Thanks to Covid, it took a month before I got her in the mail (backordered — no complaints to mydollbestfriend.co.uk), but worth the wait.

And now everyone’s favourite thing to do online: watch someone else open their mail.

The mailing carton was nice and sturdy, and the doll box was wrapped in a plastic bag. No dings or damage anywhere.

With the slice of a few strategic stickies, the doll portion slides right out. I couldn’t figure out how to disassemble the box to cut the elastics from the back, so I snipped them (I’m an adult, so I didn’t need to call my mom), and she was free.

Something that stood out immediately was the quality of her clothes. Hanna’s outfit is denim and something soft and sheer. They lined her fishnet tights with stretchy, flesh-coloured fabric. The shoes are sturdy. Her hair is a thick wig — pretty difficult to see the tracks underneath. Very soft, quality hair.
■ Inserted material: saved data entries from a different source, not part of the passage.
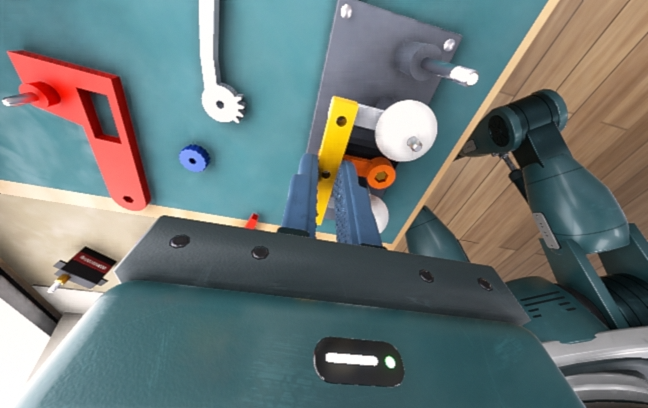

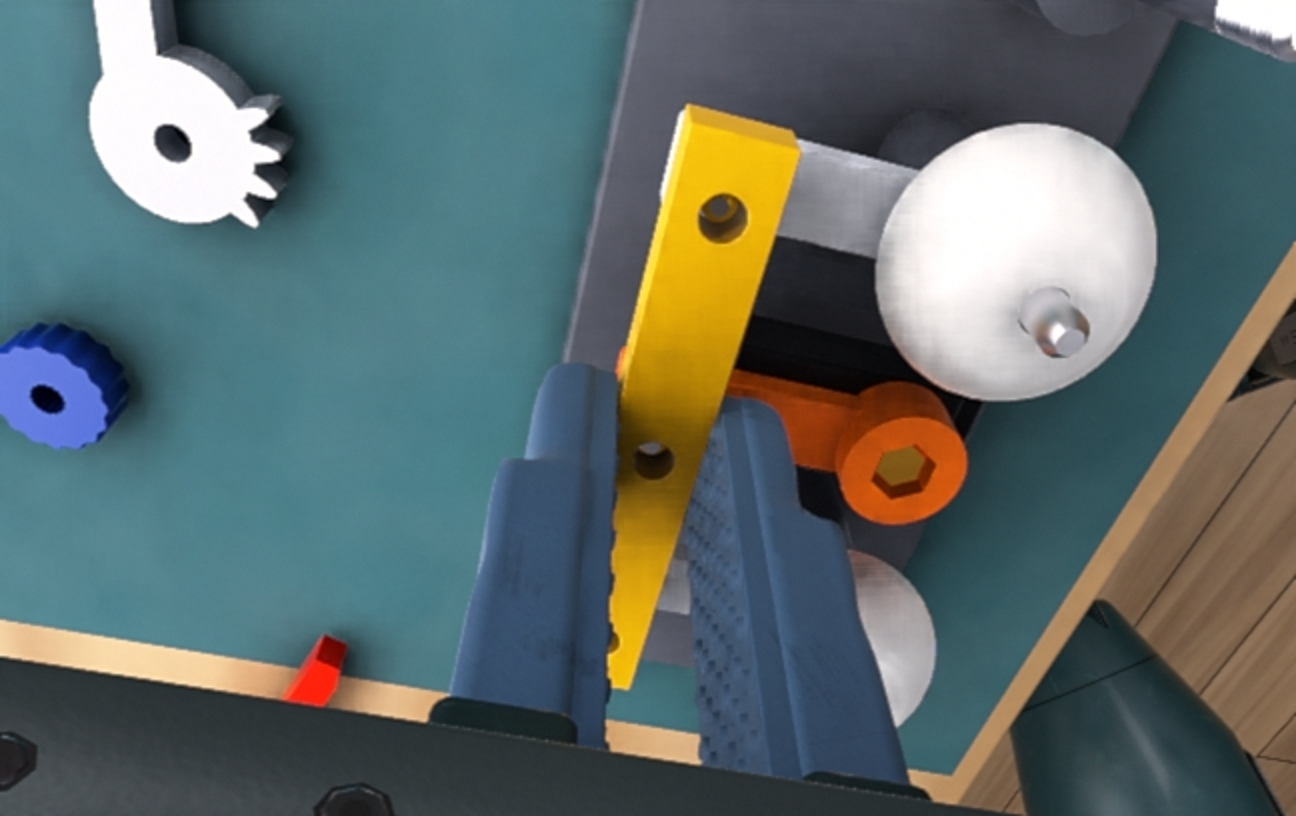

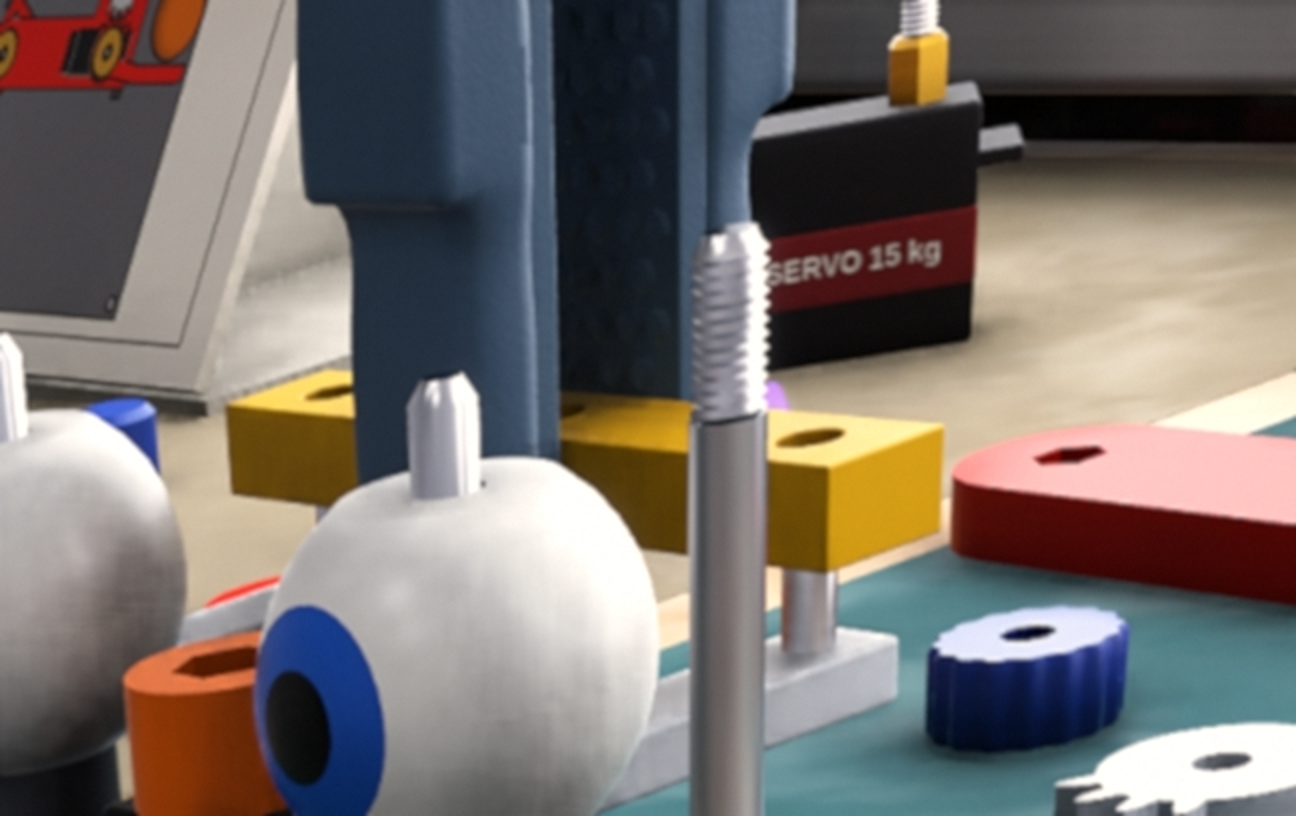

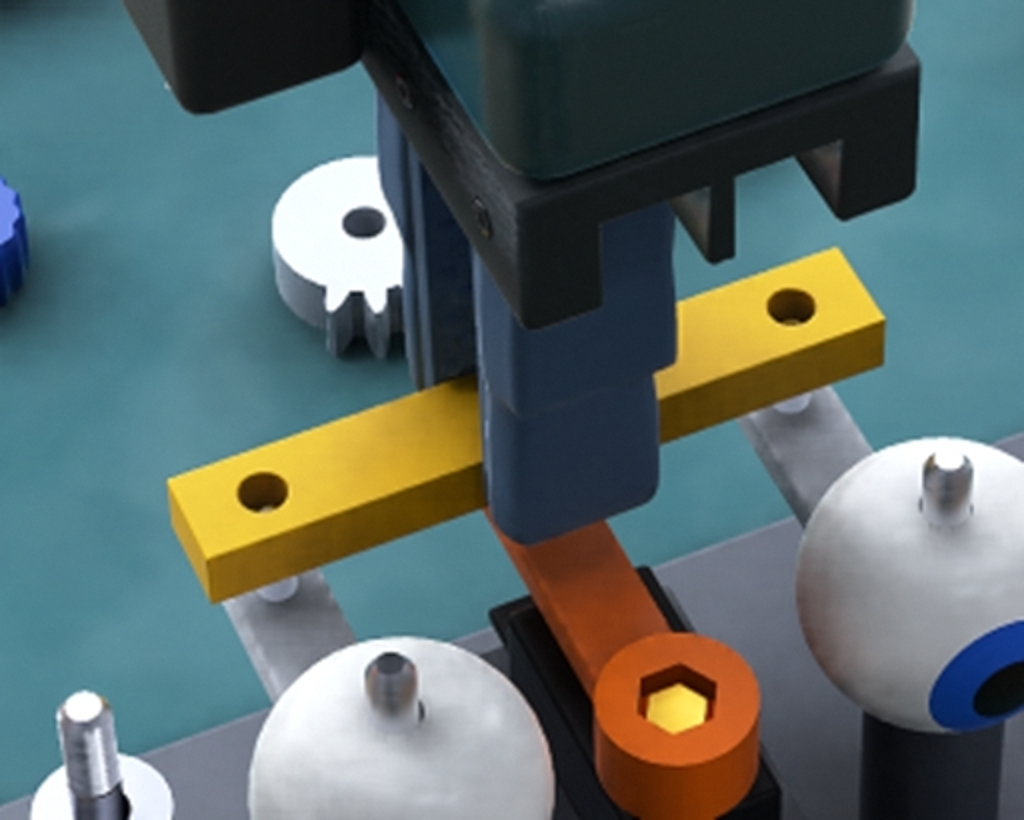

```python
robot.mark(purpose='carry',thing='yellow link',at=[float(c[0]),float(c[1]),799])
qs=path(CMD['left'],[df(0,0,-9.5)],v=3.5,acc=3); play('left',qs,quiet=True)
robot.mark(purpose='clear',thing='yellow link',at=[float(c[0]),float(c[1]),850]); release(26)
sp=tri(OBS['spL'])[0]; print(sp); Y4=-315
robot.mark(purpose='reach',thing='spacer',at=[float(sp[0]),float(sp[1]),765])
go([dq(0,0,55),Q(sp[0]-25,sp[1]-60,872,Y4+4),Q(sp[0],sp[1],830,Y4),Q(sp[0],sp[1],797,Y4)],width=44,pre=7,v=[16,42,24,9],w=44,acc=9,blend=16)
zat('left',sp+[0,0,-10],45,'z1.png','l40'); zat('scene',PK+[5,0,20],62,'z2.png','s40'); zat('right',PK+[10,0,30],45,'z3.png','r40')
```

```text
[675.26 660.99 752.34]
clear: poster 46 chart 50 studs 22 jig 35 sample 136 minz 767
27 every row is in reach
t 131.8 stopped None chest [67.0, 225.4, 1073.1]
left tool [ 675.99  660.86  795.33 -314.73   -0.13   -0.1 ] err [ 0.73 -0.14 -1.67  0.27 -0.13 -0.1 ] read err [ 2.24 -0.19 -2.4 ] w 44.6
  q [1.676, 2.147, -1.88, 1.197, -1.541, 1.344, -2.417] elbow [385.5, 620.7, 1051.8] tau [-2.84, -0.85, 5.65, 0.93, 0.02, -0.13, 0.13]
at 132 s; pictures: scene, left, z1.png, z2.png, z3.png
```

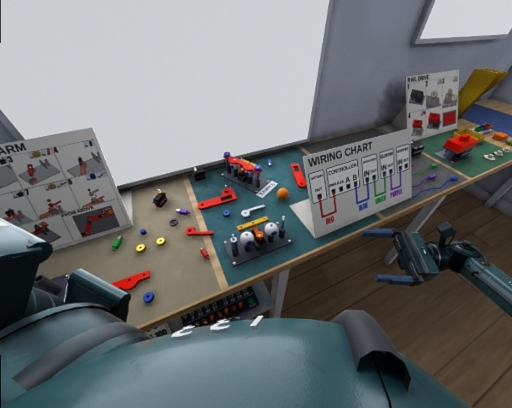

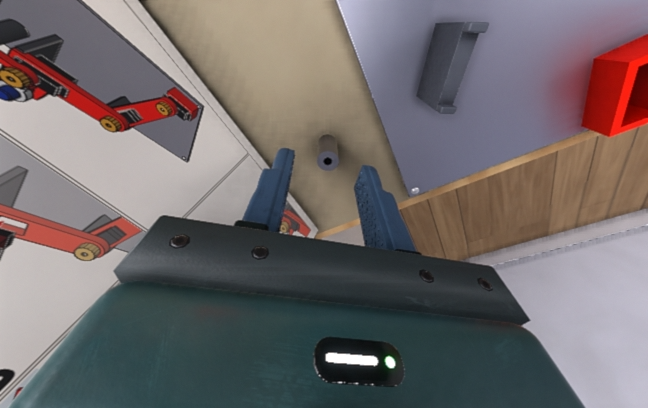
Hanna’s details are stunning. Painted fingernails, inset eyelashes, and plenty of blush on those cheeks (AG, again, skimping on the face paint sometimes). Her eyes are glass (or plastic?) but don’t blink.

One other thing Hanna has over American Girl dolls is her arms and legs bend. The vinyl is smooth, almost like porcelain. Great range of motion for the head (can look up and down or tilt for a little more “awww”).

So, I spent £109 ($153 USD) on this girl (after checking the website again today, the price has gone up to £119). Was that price worth it? Considering I’ll pay $115 USD for an American Girl doll, Ruby Red Fashion Friends isn’t a huge leap. (Or if you live in the US and pay US prices, they’re $129 — so enjoy that.) I won’t buy the entire line, but with the frequency they’re coming out with new characters, one or two more might not be out of the question.

Because Hanna is 14” tall, like American Girls’ Wellie Wishers line, she acts like a little sister to my existing doll collection. In that way, the furniture and accessories I already have are the perfect size for her. The clothes will have to come from somewhere else. Either fork over £42 for an official Ruby Red Fashion Friends ensemble, go for a Wellie Wishers or Glitter Girls outfit or make my own. We all know I’m gonna get crafty.

Whether you’re a doll collector or you have kids who still play, I’d recommend this doll. She seems sturdy enough to endure playdates, and pretty enough to sit on your curated shelf. I wish I’d had this doll when I was growing up, but honestly, that price is way too high. Kid me never had a chance.